You cannot just wait until the end of a person’s time in therapy to send them home with an app or device. Issues with finding, funding, and personalizing an AAC system guarantee that almost no therapist will be able to equip a client quickly. Those same issues require that a therapist begin introducing AAC as soon as they identify that such an approach would be beneficial. Fortunately, there are free AAC assessment tools to help therapists assess the needs and abilities of people with aphasia to facilitate the feature-matching process.
There’s a persistent misconception that AAC is a last-ditch effort once therapy fails: “once the person hits a plateau, meaning they’re never going to improve and therapy isn’t worthwhile, it’s time to try AAC.” Not one bit of that is true. Nobody with aphasia is ever without hope of improving, virtually nobody will fail to benefit from therapy, and AAC should not be regarded as only helpful once therapy is exhausted.
If AAC tools are introduced early in the therapeutic process, alongside restorative techniques, they are more likely to be accepted, used, and useful in supporting communication.
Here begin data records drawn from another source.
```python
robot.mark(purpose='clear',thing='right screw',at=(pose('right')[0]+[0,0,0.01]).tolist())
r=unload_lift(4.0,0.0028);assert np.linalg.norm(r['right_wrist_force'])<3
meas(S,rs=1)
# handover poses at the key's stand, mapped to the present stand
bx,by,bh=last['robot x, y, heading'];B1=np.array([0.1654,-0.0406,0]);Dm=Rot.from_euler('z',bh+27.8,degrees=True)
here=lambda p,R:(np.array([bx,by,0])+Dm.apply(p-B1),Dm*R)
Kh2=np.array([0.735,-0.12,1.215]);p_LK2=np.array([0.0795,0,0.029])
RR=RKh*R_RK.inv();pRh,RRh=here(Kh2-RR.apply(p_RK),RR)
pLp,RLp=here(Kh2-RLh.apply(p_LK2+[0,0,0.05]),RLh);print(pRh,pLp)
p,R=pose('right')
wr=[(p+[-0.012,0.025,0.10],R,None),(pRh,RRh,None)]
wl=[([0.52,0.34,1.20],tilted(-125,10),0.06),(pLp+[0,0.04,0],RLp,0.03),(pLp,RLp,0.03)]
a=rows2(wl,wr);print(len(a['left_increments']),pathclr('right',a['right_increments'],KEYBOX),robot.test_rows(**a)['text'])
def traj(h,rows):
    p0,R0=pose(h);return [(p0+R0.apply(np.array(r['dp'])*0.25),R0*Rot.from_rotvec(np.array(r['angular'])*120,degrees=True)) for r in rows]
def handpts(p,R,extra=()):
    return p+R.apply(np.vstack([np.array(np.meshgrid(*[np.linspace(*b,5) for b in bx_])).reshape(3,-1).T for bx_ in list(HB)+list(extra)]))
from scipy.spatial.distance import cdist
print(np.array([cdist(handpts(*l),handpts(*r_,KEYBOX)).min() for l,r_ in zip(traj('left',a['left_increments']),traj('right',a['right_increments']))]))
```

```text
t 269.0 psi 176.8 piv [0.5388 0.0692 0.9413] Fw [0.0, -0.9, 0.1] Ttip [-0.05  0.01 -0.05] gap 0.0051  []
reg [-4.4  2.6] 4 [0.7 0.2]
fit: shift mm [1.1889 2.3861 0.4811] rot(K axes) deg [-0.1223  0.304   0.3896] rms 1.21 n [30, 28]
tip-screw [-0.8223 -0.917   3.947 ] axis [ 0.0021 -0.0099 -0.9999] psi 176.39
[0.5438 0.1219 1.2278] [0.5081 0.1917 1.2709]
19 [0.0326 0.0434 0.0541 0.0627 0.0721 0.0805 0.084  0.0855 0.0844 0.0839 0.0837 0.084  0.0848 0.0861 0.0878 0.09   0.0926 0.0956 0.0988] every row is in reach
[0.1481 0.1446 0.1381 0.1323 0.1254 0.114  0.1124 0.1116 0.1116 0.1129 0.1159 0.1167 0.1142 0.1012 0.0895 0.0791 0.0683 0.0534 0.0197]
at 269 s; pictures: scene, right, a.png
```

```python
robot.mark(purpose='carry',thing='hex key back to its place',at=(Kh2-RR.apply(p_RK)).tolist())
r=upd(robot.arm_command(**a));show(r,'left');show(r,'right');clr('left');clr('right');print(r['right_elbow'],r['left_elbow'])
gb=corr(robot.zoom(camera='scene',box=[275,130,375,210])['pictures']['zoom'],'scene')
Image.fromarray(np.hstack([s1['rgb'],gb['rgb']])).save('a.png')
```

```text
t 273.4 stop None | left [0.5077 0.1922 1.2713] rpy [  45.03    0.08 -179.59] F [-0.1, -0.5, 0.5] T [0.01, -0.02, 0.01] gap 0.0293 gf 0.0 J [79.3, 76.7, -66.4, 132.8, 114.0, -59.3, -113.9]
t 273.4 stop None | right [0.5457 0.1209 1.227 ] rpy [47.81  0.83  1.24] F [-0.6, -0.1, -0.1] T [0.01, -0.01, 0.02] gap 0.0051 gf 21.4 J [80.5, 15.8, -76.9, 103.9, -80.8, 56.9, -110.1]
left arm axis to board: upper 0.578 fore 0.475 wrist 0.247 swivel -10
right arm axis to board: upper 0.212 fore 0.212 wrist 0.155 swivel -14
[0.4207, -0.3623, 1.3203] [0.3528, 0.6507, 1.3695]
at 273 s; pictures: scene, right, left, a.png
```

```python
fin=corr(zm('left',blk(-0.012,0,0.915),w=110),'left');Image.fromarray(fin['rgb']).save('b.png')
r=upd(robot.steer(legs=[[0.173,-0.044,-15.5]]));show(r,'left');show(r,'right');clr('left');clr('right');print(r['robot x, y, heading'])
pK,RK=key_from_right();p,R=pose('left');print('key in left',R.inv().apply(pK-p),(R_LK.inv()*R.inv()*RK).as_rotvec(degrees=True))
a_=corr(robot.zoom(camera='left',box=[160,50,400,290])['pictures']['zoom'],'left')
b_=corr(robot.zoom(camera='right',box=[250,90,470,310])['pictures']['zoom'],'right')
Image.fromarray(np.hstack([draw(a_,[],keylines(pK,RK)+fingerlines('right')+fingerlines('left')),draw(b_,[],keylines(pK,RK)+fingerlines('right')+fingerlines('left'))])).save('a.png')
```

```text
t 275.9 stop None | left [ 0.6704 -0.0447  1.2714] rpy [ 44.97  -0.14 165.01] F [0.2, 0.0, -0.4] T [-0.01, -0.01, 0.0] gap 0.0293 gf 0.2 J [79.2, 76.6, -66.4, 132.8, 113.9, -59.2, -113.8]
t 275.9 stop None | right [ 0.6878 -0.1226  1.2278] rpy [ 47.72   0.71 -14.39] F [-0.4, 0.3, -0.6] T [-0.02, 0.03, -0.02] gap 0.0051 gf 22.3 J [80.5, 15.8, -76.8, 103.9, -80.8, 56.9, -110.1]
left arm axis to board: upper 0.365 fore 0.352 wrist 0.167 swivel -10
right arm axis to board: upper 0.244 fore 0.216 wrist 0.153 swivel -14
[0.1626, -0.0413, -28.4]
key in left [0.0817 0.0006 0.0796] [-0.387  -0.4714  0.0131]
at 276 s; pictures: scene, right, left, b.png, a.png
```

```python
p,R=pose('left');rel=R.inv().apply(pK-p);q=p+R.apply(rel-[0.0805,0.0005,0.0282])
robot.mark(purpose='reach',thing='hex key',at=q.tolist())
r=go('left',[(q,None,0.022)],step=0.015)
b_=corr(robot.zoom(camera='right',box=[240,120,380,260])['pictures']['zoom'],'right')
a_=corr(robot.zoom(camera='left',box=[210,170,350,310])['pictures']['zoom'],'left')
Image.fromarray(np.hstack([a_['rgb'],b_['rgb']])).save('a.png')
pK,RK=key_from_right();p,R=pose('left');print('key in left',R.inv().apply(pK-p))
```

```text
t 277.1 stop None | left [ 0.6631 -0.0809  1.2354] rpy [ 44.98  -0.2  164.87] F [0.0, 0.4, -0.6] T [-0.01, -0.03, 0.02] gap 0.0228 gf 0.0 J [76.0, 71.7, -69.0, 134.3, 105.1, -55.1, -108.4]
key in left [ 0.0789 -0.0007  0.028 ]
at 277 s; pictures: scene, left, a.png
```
There will be more time to demonstrate their use, customize them, and train family members to use them outside therapy. AAC provided on the way out the door is almost guaranteed to end up covered in dust or never used.
A Better Understanding of AAC and Aphasia
It’s no wonder that so many people with aphasia reject efforts to provide them with an AAC system. They know that most apps have too many icons, words, or screens for them to make sense of. They know they’re being asked to communicate differently. They know the system can’t say everything they want to say. They know when it’s a last resort.
So as therapists, we need to do better. We need to know which tools are effective for people with aphasia. We need to introduce them early and often. We need to properly assess, match, train, model, and adapt. All of this will help people with aphasia participate better in their lives, it will reveal their competence and intelligence, and it will make our efforts more effective.
Resources for AAC and Aphasia
For more information about the latest developments in AAC and aphasia, check out Dr. Sarah Wallace’s course on SpeechPathology.com. For a comprehensive look at communication supports in aphasia, this textbook is an excellent resource. If you missed the link to it above, be sure to check out the Aphasia Assessment Materials from Drs. Garret and Lasker, as well as their extremely helpful ASHA Leader article.
If you’re wondering what the icons above say, it’s: “This person cannot see or sees only a little. Walking alone could be dangerous.” Didn’t the symbols make it clear?